İsrail terör devletinin, terörist sevici ABD’nin desteği ile Filistin de 40 bini aşkın çocuk, kadın, yaşlı demeden sivil insan ölümüne neden olması, diğer bir ifade ile soykırım yapması dünyanın insan hakları örgütlerinin faaliyetlerini test etmiş ve bu örgütlerin sözde örgütler olduğu ve bu terörü alkışlayan, destekleyen başta ABD ve AB nin payandası oldukları gerçeğini ortaya koymuştur.
Terör devleti İsrail’in Filistin’de yaptığı terör faaliyetlerine bu günlerde (30.09.2024) Lübnan’a başlattığı terör faaliyetleri ile devam etmekte, bağımsız Lübnan devleti bu terör faaliyetlerine devlet olarak askeri gücü ile karşılık vermemiş verememiştir. Lübnan’ın demografik/etnik, dini/mezhebi yapısının (nüfusun yaklaşık %27'sinin Sünni, %27'sinin Şii, %21'inin Maruni, %8'inin Rum Ortodoks, %5'inin Dürzi, %5'inin Melkani ve %1'inin Protestan- dini ve etnik yapısında Sünni, Şii, Alevi ve Dürziler Müslüman kesimi oluştururken, Hristiyan kesim ise Maruni, Rum Katolik, Ermeni Ortodoks, Ermeni Katolik, Süryani Ortodoks, Süryani Katolik, Keldani, Aşuri, Kıpti Ortodoks ve Kıpti Katolik gibi mezheplerden oluşuyor. Lübnan’ın yüzde 60'ı Hristiyan, yüzde 40'ı Müslüman.) Lübnan’ın demografik/etnik, dini/mezhebi yapısının İsrail’in terör faaliyetlerine karşılık verememesindeki rolü büyük olmakla birlikte, dünyada yaşanan bütün kirli işlerin planlayıcısı ve hamisi ABD’nin rolü vardır.

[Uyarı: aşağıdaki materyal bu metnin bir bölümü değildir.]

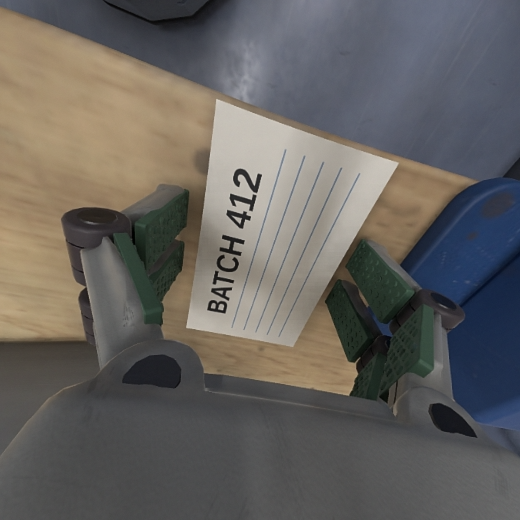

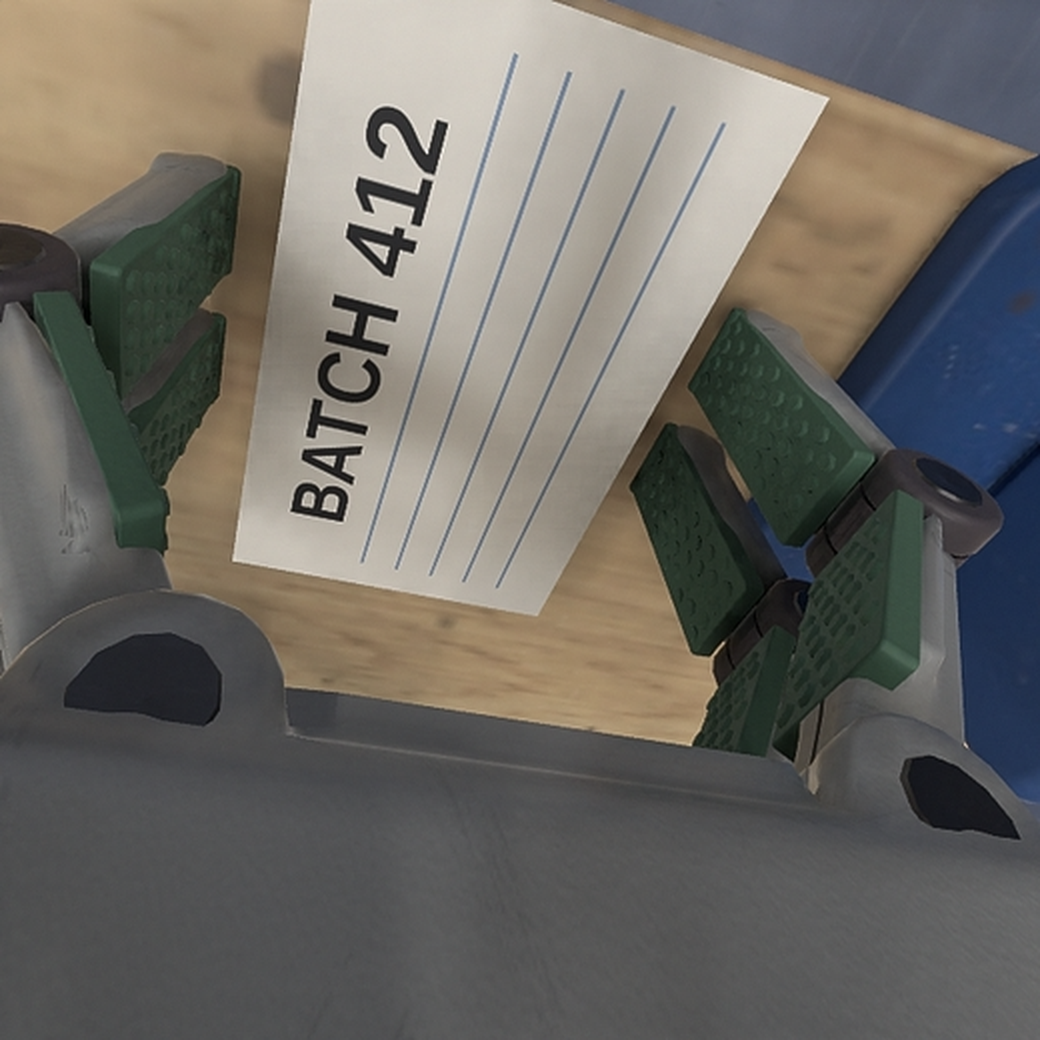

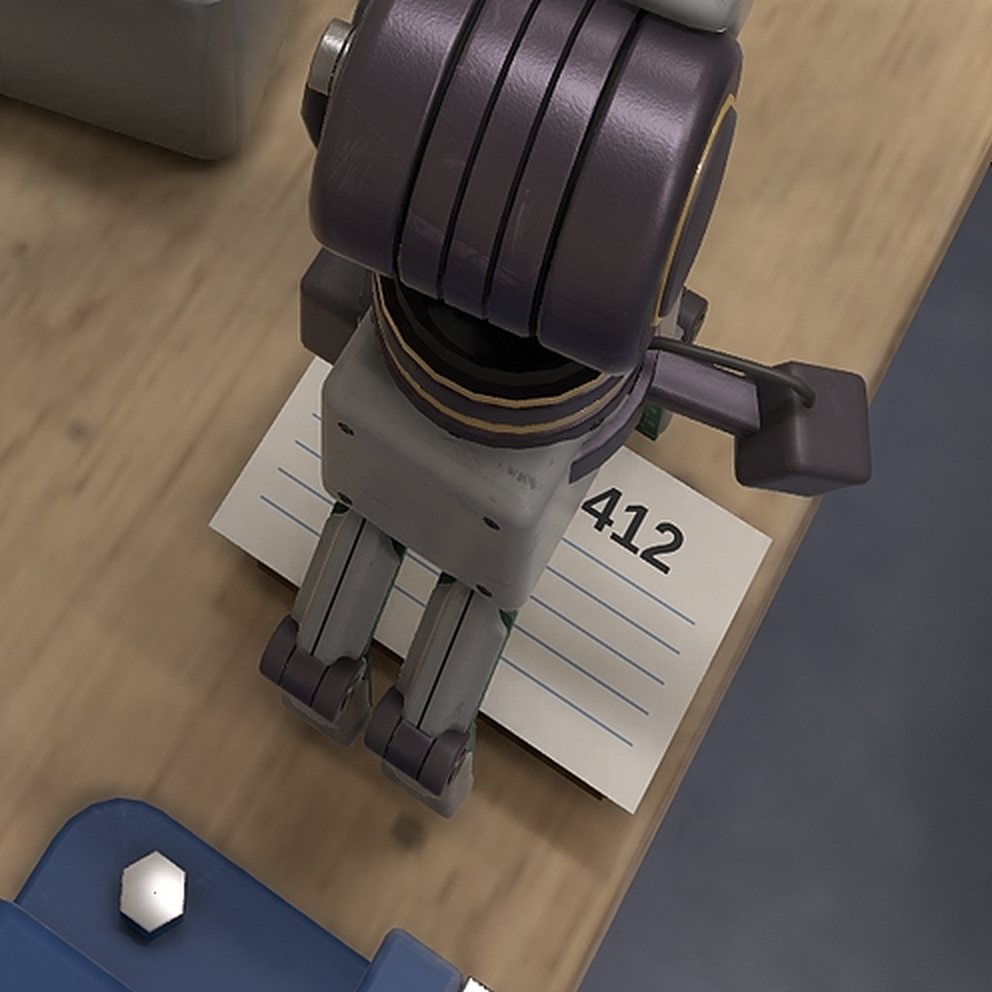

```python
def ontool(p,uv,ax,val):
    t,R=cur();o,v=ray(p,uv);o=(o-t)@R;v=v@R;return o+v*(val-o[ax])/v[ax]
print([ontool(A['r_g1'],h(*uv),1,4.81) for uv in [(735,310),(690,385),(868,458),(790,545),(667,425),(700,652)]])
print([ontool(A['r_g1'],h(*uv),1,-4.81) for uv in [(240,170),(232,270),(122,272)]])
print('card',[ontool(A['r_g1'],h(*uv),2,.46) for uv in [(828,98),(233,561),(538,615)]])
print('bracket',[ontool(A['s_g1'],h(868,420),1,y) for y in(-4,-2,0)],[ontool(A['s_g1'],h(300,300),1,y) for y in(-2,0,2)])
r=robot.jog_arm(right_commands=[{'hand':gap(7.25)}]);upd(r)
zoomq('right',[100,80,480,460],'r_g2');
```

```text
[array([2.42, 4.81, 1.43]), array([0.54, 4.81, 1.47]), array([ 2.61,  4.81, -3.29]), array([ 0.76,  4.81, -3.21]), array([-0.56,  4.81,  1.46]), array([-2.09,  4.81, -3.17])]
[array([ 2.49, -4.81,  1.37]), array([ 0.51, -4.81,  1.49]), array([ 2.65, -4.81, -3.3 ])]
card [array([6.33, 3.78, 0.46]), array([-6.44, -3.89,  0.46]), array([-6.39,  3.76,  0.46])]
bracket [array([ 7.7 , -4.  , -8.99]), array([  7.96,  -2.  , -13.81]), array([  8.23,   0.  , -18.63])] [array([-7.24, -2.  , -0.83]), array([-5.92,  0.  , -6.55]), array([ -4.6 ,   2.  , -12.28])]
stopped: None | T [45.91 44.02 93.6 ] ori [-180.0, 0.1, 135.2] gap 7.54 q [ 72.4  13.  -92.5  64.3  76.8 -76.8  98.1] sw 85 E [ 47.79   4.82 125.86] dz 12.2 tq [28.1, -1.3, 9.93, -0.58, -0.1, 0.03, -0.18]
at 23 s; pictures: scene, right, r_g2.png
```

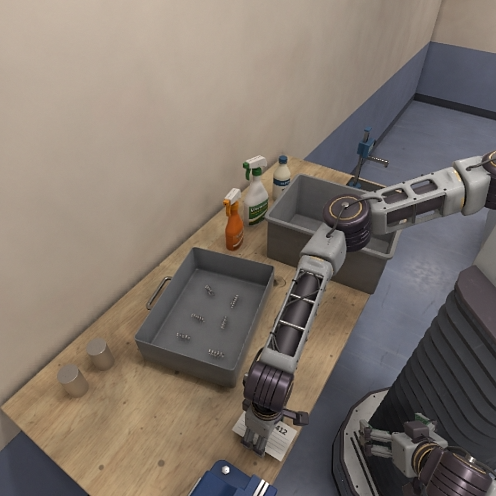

Bölgede söz sahibi olduğunu ifade eden ve dünyaya bu şekilde iletim yapan ülkelerin İsrail terör devletinin terör faaliyetlerine karşı suskun kalmaları AB ve ABD’nin uşaklığını yapmalarının yanı sıra petrol zenginliği ile rahatlarının bozulmamasını isteyen insanlıktan nasibini almamış bir avuç kral, kralcı, veliaht prens ve bunların gölgesinde elit yaşayan yönetimde söz sahibi yandaşların, sülüklerin bölge ülke yönetimlerini elinde bulundurması sonucudur.